ABD Başkanı TRUMP, Türkiye'nin Fırat'ın doğusuna planladığı 3. askeri operasyonu önlemek amacıyla ekonomik tehditler savurmuş, aynı zamanda "Havuç-Sopa Teorisinde" olduğu gibi Ankara'nın arzu ettiği "Güvenli Bölgenin" kurulmasını da önermiştir. ABD uluslararası ilişkilerinde her zaman olduğu gibi sürekli zaman kazanma ve oyalama taktiğini burada da başarıyla uygulamaktadır. Örneğin, 1991 de Safvan'da imzalanan anlaşmada uçuş yasağı olmasına rağmen ABD, bir yandan güney ve kuzeyde Iraklıları ayaklanmaya teşvik ederken, diğer yandan Saddam'ın uçuş yasağı olmasına rağmen helikopterler eşliğindeki saldırılarına göz yummuştu. Sonuçta, Irak'ın kuzeyinden yaklaşık 1 Milyon kişi Türkiye'ye sığınmıştır. Sonrasında ABD'nin alelacele öne sürdüğü tasarı BM'nin 688 no.lu kararıyla önce uçuş yasağı getirilmiş ve daha sonra ABD liderliğinde İngiliz, Fransız ve Türkiye'den oluşan Çekiç Güç ile yalnız Kürtler için güvenli bölge oluşturulmuştur.
Türkiye Yanıltıldı.
Oyun devam ediyor! 1992'de Iraklı muhaliflerin Erbil'deki Selahaddin Toplantısı'nın bitiminde dönemin Cumhurbaşkanı Merhum Turgut Özal ile İstanbul Harbiye Ordu Evi'nde bir görüşme yapmıştık.
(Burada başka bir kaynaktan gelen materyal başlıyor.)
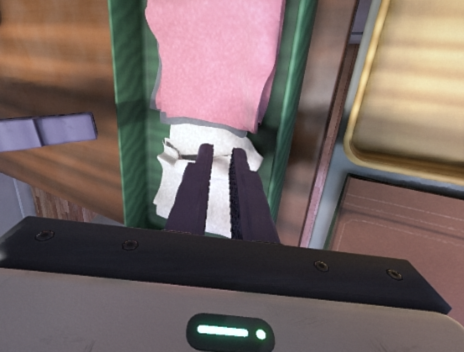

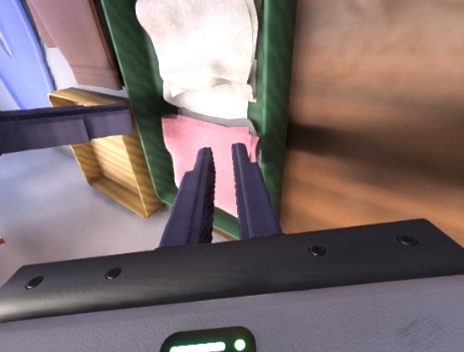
Bu görüşmede; Kerkük ve Telafer'in güvenli bölgeye neden dâhil edilmediğini, bunun sonucunda Türkmenlerin bölgede zayıf düşecekleri belirtildiğinde Merhum Özal; ben Bush ile birebir görüşmekteyim, bu geçici bir durumdur, en fazla 6 ay devam edecek ve Irak eski haline dönecektir yönünde bir ifade sarf etmişti. Güvenli Bölge uygulaması 13 yıl devam etti ve Saddam sonrası 2005 deki yeni Anayasa'da daha güçlü yer aldı. 1992 de Kuzey Irak'ta Güvenli Bölge'nin ilanından 27 yıl sonra, 2019 da bu kez Suriye'nin kuzeyinde benzer bir tablo ortaya çıkarılmaya çalışılmaktadır.
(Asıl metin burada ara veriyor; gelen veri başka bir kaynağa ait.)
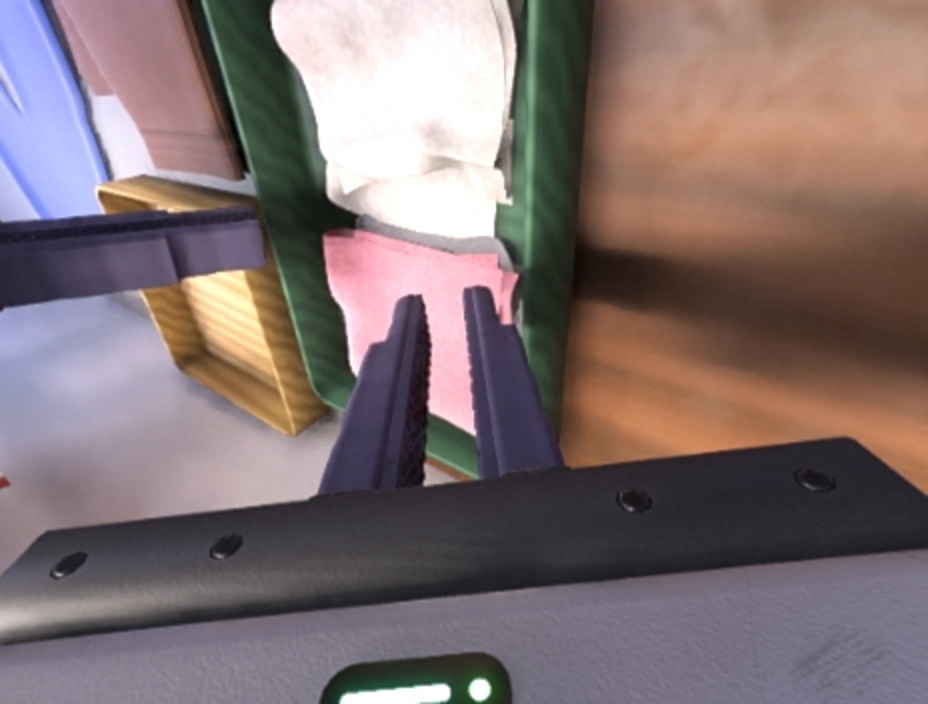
Rusya'nın Türkiye'nin kaygılarının giderilmesi yönünde çabaları olsa da, bölgenin Esat Yönetimi ve ordusunun kontrolünde olmasının yanı sıra Moskova'da büroları bulunan PYD/ YPG'lilere de göz kırpmaktan geri kalmıyor. Putin'in Erdoğan ile Moskova'da 26. kez bir araya geldiği son toplantıda Türkiye'nin Suriye ile 1998 de imzalanan Adana Anlaşması'nı hatırlatması, Suriye krizinin çözümünde Şam yönetimi ile bir araya gelmenin gerekli olduğuna işaret etmiştir.
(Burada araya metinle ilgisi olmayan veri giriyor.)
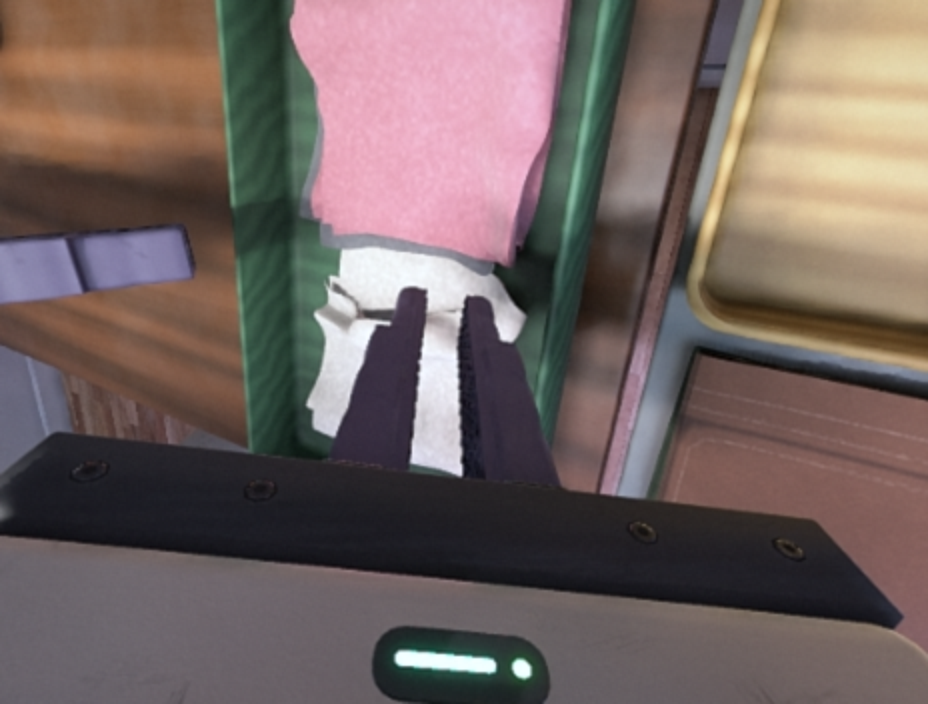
ABD'nin müttefiki sözde Kürtlerin temsilcileri olan SDG, Moskova ve Batılı ülkelere yapmış oldukları ziyaretlerde, Şam yönetimiyle arabuluculuk yapmalarını, Suriye'nin kuzeyinde kendilerine özerk bölge verilmesi karşılığında, kontrolleri altındaki bölgeyi Şam yönetimine devredeceklerini ve Türkiye ile de ortaklaşa savaşa girebileceklerini bildirmektedirler. SDG'nin Şam Yönetimiyle de görüşmeleri devam etmektedir.
Suriye'de kurulması öngörülen Güvenli Bölgenin derinliği ve genişliği tartışılıyor, ABD Kürtler korumaya alınmadan çekilmeyiz diyor, bölgenin havadan korunup korunmayacağı, bölge içerisinde kimlerin olacağı, boşaltılan yerlere Arap NATO'su mu yoksa Rojava Peşmergeleri mi yerleşecek, ABD Üsleri ne olacak, PYD Milisleri nereye yerleşecek, PKK ve uzantıları bölgeden uzaklaştırılacak mı? Arapların dönüşü sağlanacak mı?
Bunlara benzer bir sürü soru. Menbiç ve İdlib'de sorunlar devam ediyor. Ankara uçuşa yasak bölge ve rejimin bölgeye hâkim olmasını istemiyor. Bundan sonraki diplomasi sürecinde Türkiye'nin istekleri ve hedeflerinin gerçekleşmesi hiç de kolay olmayacak.